Living in Ukraine These Days
As our city is not on the frontline, the only real sights of destruction were the ones we got during the early weeks of 2022 - the bombing of a school, a hospital, a housing complex. The office building I'm usually sitting in looks onto the bombed school; oddly enough, apart from the collapsed section, it hasn’t suffered any further deterioration despite inclement weather and other factors.
There is much talk regarding what to do with the school, but the key question is whether the city needs one more school when none of the others are at full capacity. I would often visit that school because of its English speaking club.

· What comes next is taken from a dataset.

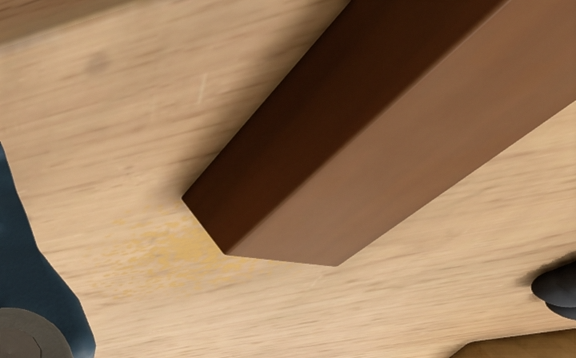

The alarms are just a part of life. Back in 2022, when the rockets and drones were raining down, you could feel the ground shaking and see smoke everywhere. Sometimes you could even see the drone circling the city like an actual UFO with blinking red lights and a buzzing engine sound. And you felt really stupid for doing that because if that thing blew up nearby, you're done to the point no one knows you've been there. Over time, the anti-air units prevailed and now the faraway boom is all you get, though if you're friends with the AA crew, you might see a photo of a downed drone.
But the alarms are regular. Not even frequent. One during a day, two or three during the night. Usually a couple of short ones and then a long one with lots of drones and dummies circling around. A couple of days ago (December 2024), the alarms rang for nine hours straight - pretty much all night long - and we filled the dead space with waiting and trying to find out where the drones were and whether there were any more coming. Russian disinformation seeped into the local chats with made-up stories and AI generated images of death and destruction that looked like fan art for John Carpenter's The Thing.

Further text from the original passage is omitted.